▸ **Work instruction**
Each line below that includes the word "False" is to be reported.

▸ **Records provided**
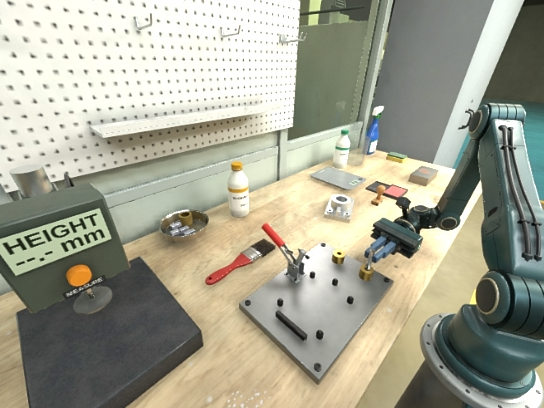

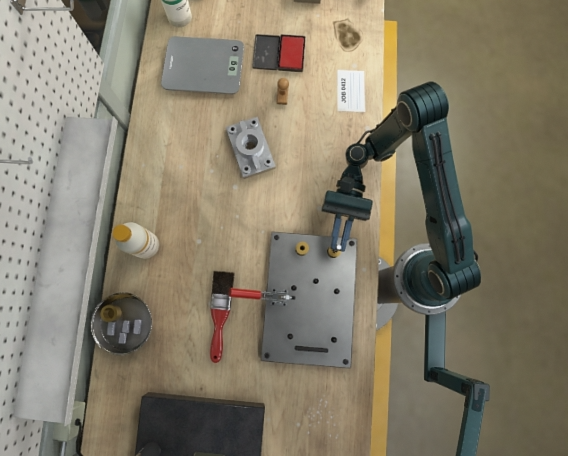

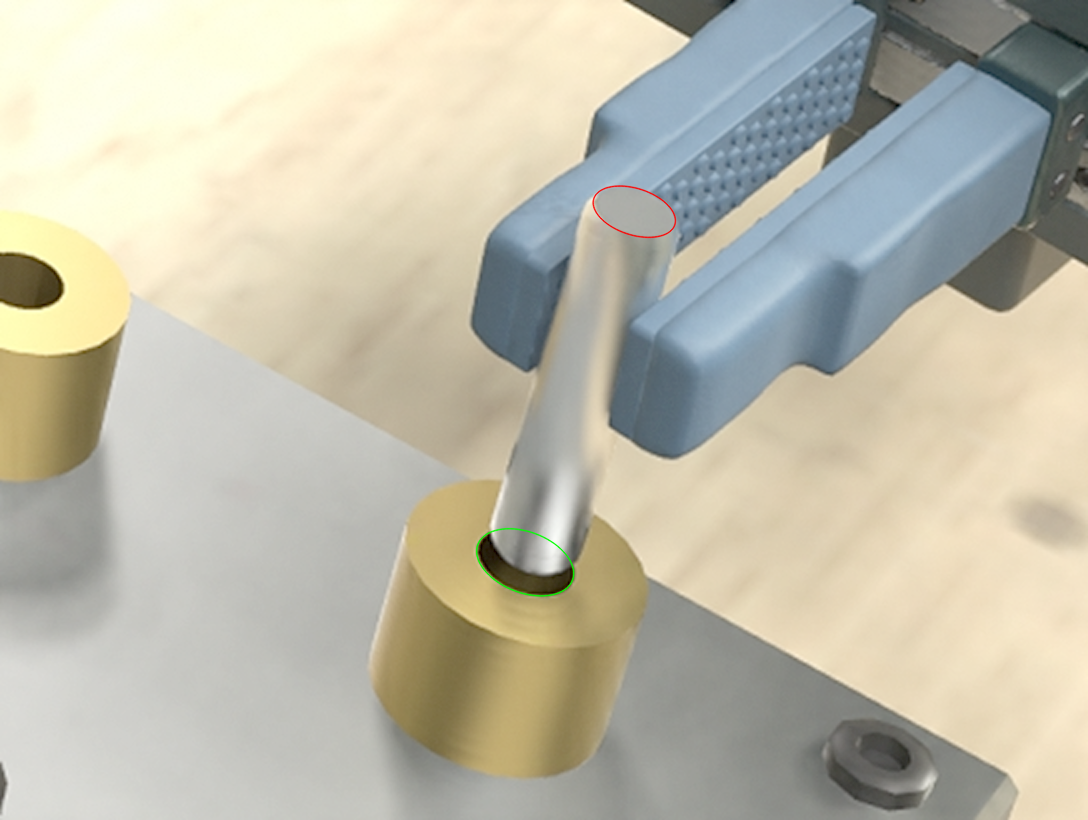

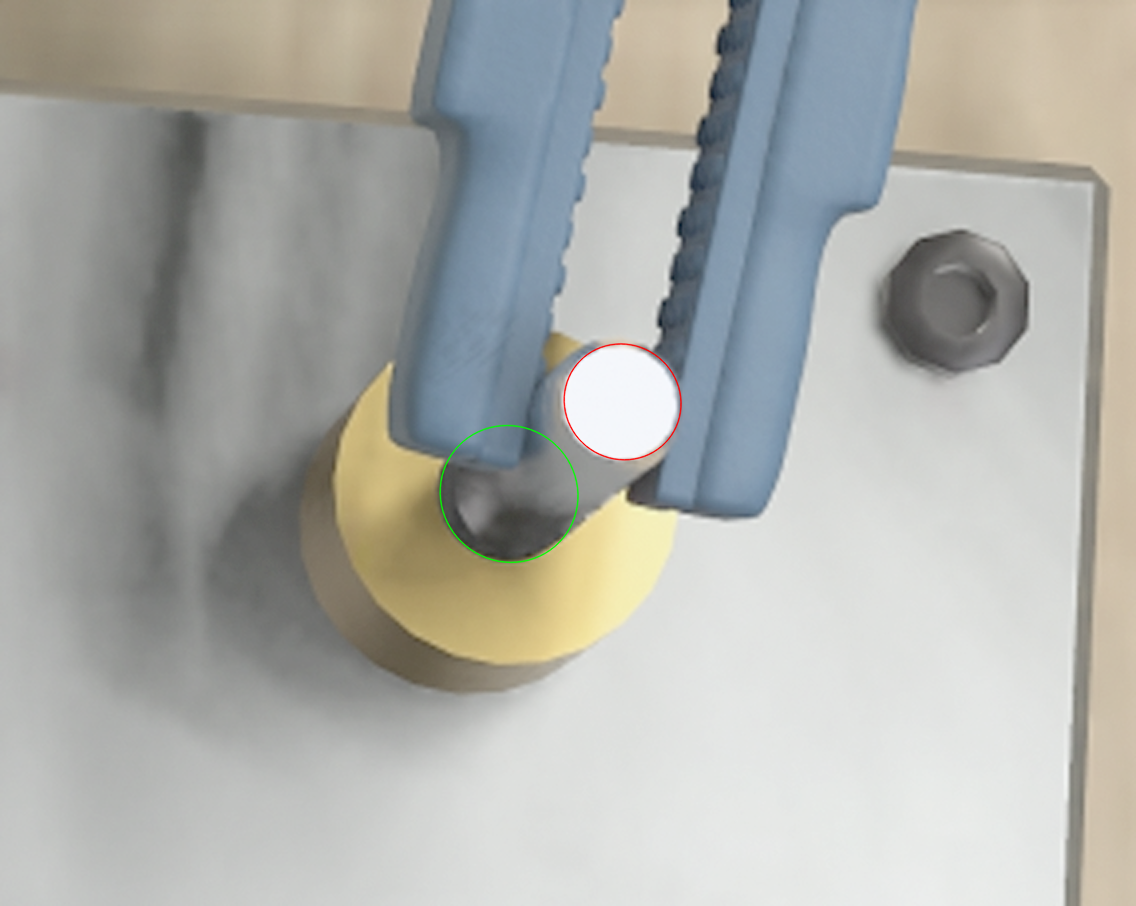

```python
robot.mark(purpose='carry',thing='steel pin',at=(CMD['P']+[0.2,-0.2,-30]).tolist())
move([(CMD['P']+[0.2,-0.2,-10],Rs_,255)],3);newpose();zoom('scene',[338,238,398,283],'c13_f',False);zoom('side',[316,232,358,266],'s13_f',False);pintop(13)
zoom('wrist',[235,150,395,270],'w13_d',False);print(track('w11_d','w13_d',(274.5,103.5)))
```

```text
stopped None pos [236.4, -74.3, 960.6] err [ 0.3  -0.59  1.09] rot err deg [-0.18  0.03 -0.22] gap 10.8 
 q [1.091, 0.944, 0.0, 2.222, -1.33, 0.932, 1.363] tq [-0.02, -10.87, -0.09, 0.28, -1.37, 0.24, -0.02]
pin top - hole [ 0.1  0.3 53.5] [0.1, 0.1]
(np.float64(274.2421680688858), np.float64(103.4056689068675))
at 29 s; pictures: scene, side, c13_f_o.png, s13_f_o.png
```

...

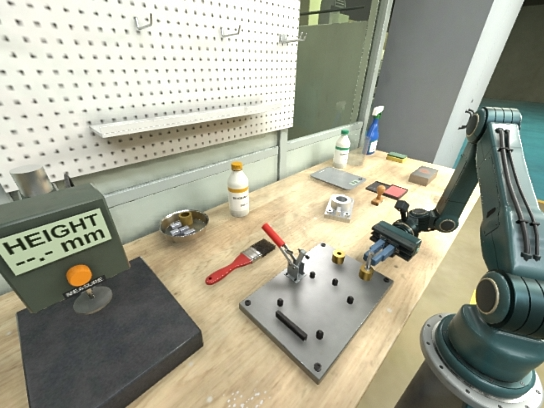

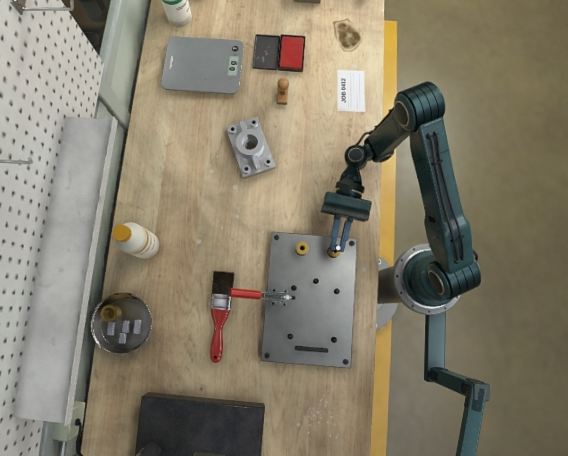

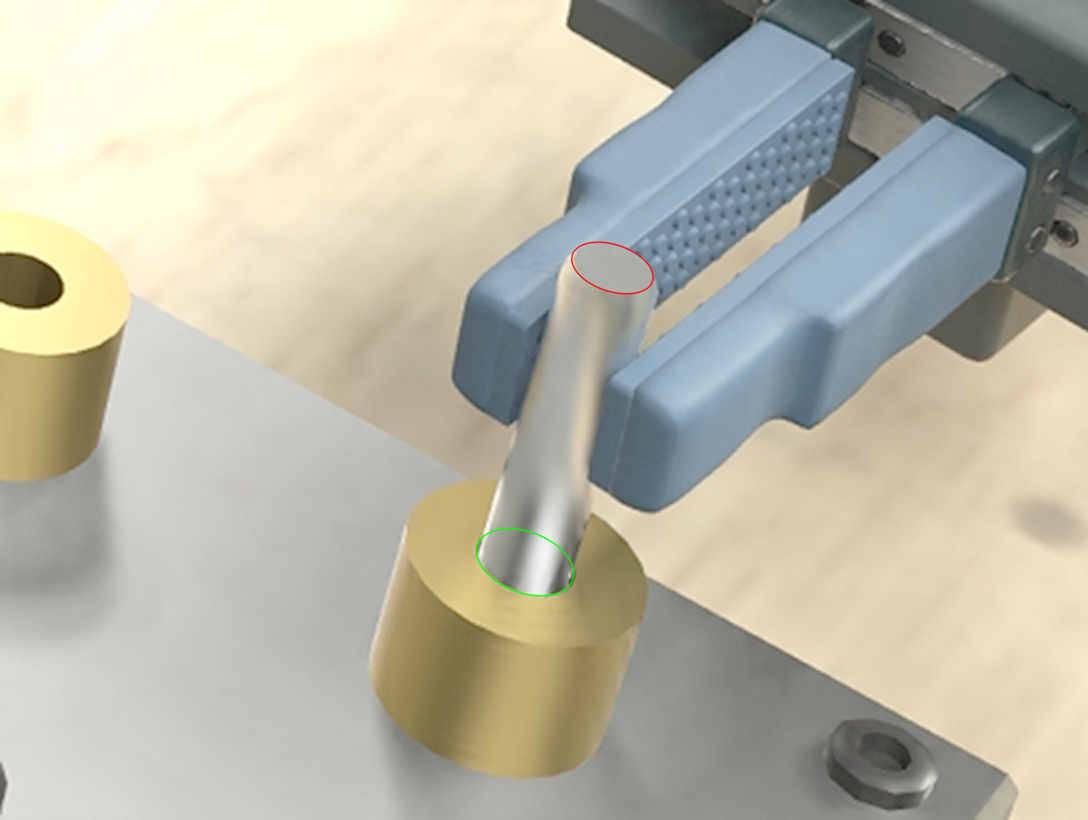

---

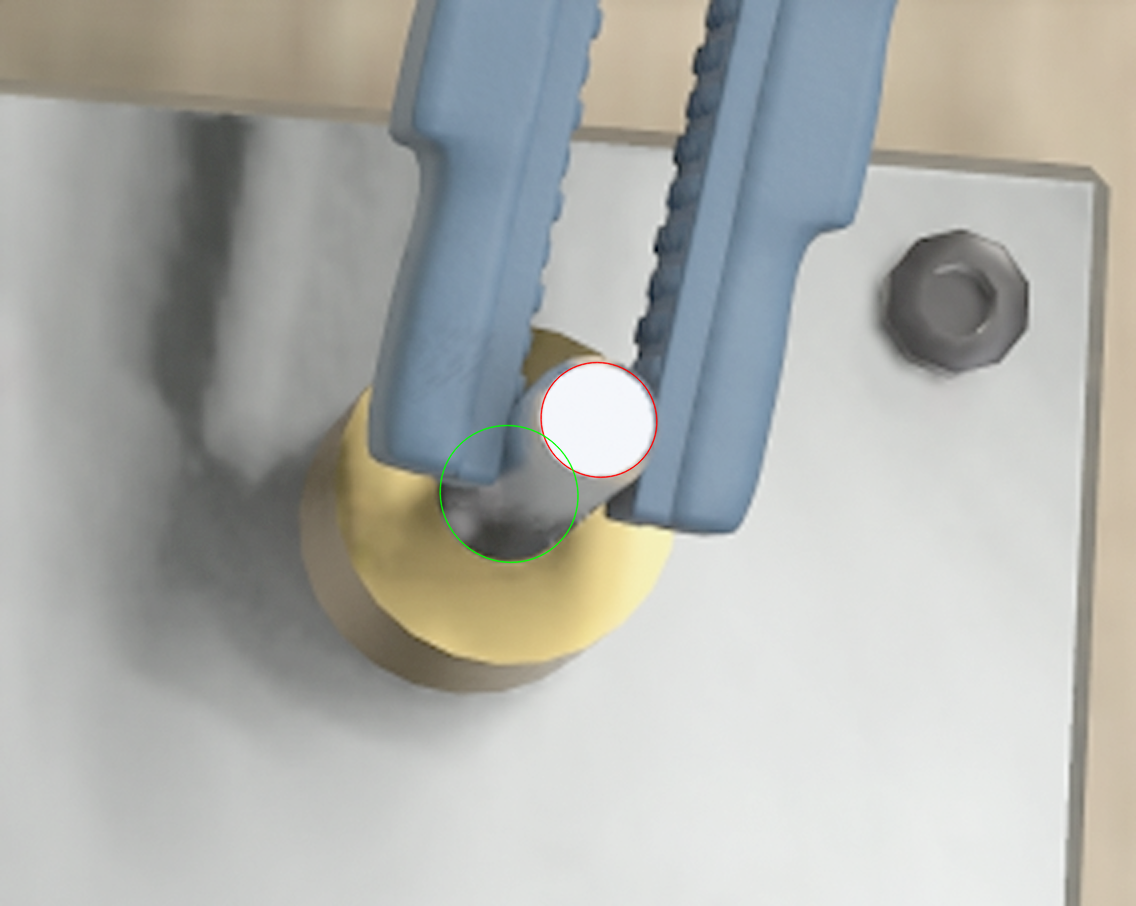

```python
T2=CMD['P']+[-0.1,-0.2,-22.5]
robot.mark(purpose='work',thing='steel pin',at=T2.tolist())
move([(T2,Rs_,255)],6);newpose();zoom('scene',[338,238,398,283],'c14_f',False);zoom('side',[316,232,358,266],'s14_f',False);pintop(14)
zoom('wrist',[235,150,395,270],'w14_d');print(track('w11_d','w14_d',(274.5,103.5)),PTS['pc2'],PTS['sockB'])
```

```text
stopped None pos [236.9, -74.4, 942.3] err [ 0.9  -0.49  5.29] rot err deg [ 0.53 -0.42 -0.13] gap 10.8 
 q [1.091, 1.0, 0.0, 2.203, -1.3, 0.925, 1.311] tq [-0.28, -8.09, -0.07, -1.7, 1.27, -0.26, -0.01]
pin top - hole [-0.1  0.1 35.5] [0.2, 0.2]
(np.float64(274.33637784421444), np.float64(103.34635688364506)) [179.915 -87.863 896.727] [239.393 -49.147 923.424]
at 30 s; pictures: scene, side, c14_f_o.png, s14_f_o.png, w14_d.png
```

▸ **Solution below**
move([(CMD['P']+[0.2,-0.2,-10],Rs_,255)],3);newpose();zoom('scene',[338,238,398,283],'c13_f',False);zoom('side',[316,232,358,266],'s13_f',False);pintop(13)
zoom('wrist',[235,150,395,270],'w13_d',False);print(track('w11_d','w13_d',(274.5,103.5)))
move([(T2,Rs_,255)],6);newpose();zoom('scene',[338,238,398,283],'c14_f',False);zoom('side',[316,232,358,266],'s14_f',False);pintop(14)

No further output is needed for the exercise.